Wednesday, August 02, 2006

Know Thy Enemy

Which one is the Yankees fan?

1. Pants and polo shirt a little too baggy; sneakers are very new and very white; cap is fitted New Era wool, free of lint, in perfect condition, with very straight brim; gold chain is evident; face is clean shaven and smug.


2. Jeans and old player's t-shirt are broken-in; sneakers are worn and comfortable; cap is fitted cotton, sweat-stained, with seriously curved brim; face is scruffy and hopefull(y) wary.

We all know which one is the Yanks fan; it's #1. And yes, it's completely built on stereotypes, and yes, not everyone fits into one of those two categories. Even without a cap or a team-defining piece of merch on, I still think I could look at 10 guys and tell you which five were Yanks fans and which five are Sox fans. And if I couldn't tell on sight, I'd ask some Yankees trivia. Probably 7 out of 10 might know the answer, and five of those seven would be the Red Sox fans.

"I guess the umpire saw me out there, so I think they know that sometimes I take close pitches," Abreu said.

That's what the Yankees new mercenary said regarding his 9-pitch (2 strikeout) checkswing walk last night. The arrogance contained in that statement, which basically implied that he's Ted Fucking Williams or something and that if he doesn't swing, IT MUST BE A BALL, is so representative of your typical Yankees fan. There is an element of "you owe us this" contained in Abreu's statement that is woven into the fiber of every god-forsaken satin Starter Yankees jacket. And the fact of the matter is their fan-base is not as savvy or as knowledgeable as they think, just as ours isn't, thanks to all the johnny and jenny come lately's brought of the woodwork by '04. The core fans know their team backwards and forwards, but it's usually not core Yankee fans with whom we're having these arguments (scroll down to see the idiot in the comments section). It's the tag-along bandwagon meatheads whose serious allegiance probably only goes back to '98. Those sorts of idiots probably don't even go all the way back to '96, because at the time that was considered an anomaly, not the beginning of a mini dynasty.

And Jere's right when he says they're quiet when they're losing; they never speak up. We all (and some of you much more than I) have those Yankee friends who blow up your cell with texts every time the Yanks beat the Sox, but you can't get them on the phone when they lose 19-6 to the Rays. They are the biggest-mouthed, thinnest-skinned friends you probably have.

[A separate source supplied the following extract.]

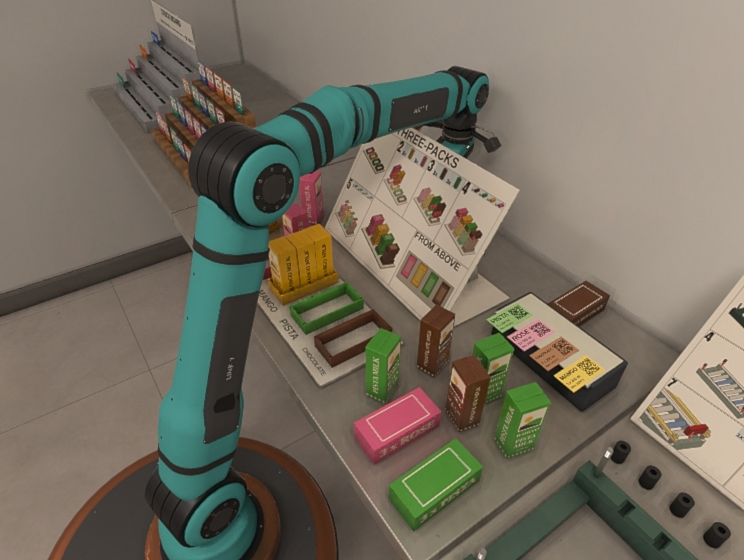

Every thing has come too easy to the Yankees fan, to the point that he forgets one of the most basic facts about the game: it's really hard to play and win. Now, that fact lends credibility to the mythic nature of that magic cornerstone of the Yankees rhetoric: "26." But by forgetting that simple fact, it also robs the Yankees fan of the absolute joy that comes from winning. The joy they get is not from the winning itself, but from being on the winning side. See the difference? It is that sort of mob mentality, that sitting with the cool kids at lunch thing, that drives so many Yankees fans. It is an unattractive quality. Not that there aren't Sox "fans" who only follow the team so they're not left out of every other New England summer-time conversation. I'm sure there are, but in my experience they don't make themselves the most obnoxiously vocal, the absolute centers of attention. Because they know they're posing, and they'd rather keep that to themselves. As opposed to the Yankees poser who puffs up his chest and yells "1918" and hopes to win the argument on posture and bravado alone.

I'm not usually the guy to vent about all things anti-NY. I leave that to some of the rest of you out there. But DaaaaYankeesWin just got me incensed. And like a typical Yankees fan, he has nothing to say on his own, unprovoked, about his team. Yankees fans don't go out in the rain; they stay inside till it's nice and warm and dry and then they make their big appearance. And if you didn't get the metaphor there, well, make sure the brim of your hat is nice and straight, would ya?


Blogger Michael Leggett said...

& WHEN that team goes down, "The Toilet In The Bronx"(To borrow from Jere), will be as empty as their knowledge & rhetoric:

The "Circa 1998s'", are attempting to pose(Very-Badly, I may add)@ Shea Stadium, on a New Bandwagon with the Contending Mets;

But, they ALWAYS give themselves away as asshats & October Arrivistas.